The Frankfurt-based ECB wants oversight of this business for a practical reason: if any disaster were to hit these markets like the 2008 collapse of Lehman Brothers bank in the United States, it would be responsible for dealing with the crisis. The ECB declined to comment on the derivatives oversight issue. Supporters of a British exit from the EU say predictions of London's demise as a financial centre when it failed to adopt the common currency proved wrong, and the same would be true in the event of a "Brexit".
So far, campaigning has focused on issues ranging from immigration to the Brussels bureaucracy, with Brexit supporters arguing that the EU has moved far from the bloc's original aim of merely boosting trade within Europe. However, the City of London remains a major employer and accounts for 12 percent of the British economy, generating roughly 66 billion pounds ($93 billion) in tax revenue a year for a cash-strapped exchequer.
So far, Britain's EU membership has helped London to maintain its position as Europe's financial capital, with the result that the ECB is set apart in one crucial respect from the Bank of England, the Bank of Japan and US Federal Reserve. "In big currency areas - including sterling, yen, dollar - the central bank has a significant hold on trading in the domestic currency," said Nicholas Veron, EU financial services expert at the Bruegel think tank in Brussels.
"The euro zone is an outlier and that is supported by the EU framework but if that is no longer there, this outlier status might not be sustainable," Veron added. The ECB has already tried to assert its authority, insisting that clearing houses that process euro derivative trades should be based in the 19-nation currency bloc. Britain mounted a legal challenge to defend its financial sector and won at the EU's second-highest court last year.

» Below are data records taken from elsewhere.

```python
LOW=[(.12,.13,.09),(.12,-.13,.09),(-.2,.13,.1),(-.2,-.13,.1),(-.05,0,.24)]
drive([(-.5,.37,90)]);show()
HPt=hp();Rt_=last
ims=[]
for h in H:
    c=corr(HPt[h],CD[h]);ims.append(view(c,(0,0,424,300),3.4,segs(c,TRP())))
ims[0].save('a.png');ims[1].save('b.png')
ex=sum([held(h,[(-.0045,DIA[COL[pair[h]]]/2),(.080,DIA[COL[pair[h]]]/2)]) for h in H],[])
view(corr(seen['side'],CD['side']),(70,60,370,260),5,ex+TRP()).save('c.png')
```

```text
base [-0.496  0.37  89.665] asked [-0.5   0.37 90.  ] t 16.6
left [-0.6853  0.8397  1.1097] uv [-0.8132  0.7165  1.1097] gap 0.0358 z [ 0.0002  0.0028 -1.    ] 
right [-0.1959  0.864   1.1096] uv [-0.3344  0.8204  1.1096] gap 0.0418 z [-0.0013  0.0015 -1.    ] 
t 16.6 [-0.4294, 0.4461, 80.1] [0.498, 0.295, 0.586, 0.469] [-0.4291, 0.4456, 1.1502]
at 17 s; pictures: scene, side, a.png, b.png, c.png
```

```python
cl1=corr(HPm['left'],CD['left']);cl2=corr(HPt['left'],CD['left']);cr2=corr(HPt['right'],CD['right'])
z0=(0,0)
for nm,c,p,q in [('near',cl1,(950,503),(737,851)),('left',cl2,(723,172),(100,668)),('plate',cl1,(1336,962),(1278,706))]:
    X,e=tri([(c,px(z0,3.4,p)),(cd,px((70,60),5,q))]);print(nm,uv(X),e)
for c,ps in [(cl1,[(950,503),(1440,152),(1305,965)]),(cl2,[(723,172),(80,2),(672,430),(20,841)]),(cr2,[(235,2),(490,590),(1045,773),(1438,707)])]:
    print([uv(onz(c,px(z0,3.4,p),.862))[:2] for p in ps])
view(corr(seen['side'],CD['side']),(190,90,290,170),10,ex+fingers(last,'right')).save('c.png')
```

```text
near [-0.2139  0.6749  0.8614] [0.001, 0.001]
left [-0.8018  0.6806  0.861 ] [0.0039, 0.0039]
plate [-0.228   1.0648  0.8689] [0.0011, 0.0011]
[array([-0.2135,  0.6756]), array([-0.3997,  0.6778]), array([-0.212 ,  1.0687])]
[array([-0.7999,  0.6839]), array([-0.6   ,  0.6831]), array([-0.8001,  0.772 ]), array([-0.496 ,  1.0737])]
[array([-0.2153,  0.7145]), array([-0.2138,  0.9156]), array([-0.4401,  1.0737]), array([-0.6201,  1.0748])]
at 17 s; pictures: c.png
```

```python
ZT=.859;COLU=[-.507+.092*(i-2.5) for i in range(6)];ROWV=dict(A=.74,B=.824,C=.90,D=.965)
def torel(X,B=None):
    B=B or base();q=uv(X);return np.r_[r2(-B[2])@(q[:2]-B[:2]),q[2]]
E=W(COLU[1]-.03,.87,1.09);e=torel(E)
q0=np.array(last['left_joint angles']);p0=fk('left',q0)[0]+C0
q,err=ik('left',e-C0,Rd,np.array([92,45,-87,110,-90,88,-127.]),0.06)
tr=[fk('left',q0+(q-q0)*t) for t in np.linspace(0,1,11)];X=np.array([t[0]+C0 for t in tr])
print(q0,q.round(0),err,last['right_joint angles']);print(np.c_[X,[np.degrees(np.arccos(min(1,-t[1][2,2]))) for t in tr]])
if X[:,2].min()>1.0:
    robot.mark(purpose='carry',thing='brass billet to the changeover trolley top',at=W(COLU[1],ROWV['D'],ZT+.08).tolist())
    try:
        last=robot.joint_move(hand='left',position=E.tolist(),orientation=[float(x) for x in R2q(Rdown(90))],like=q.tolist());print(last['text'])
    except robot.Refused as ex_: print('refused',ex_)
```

But banks and other market players expect the tables would turn after a Brexit, eroding London's pre-eminence in a derivatives market that has thrived in spite of the financial crash. A recent legal study by the Association of Financial Markets in Europe, whose members include HSBC, Deutsche Bank and broker ICAP, identified this risk. If Britain finds itself outside the European single market, UK-based institutions could lose the right to use "passporting" rules which currently allow them to provide cross-border services to clients elsewhere in the EU.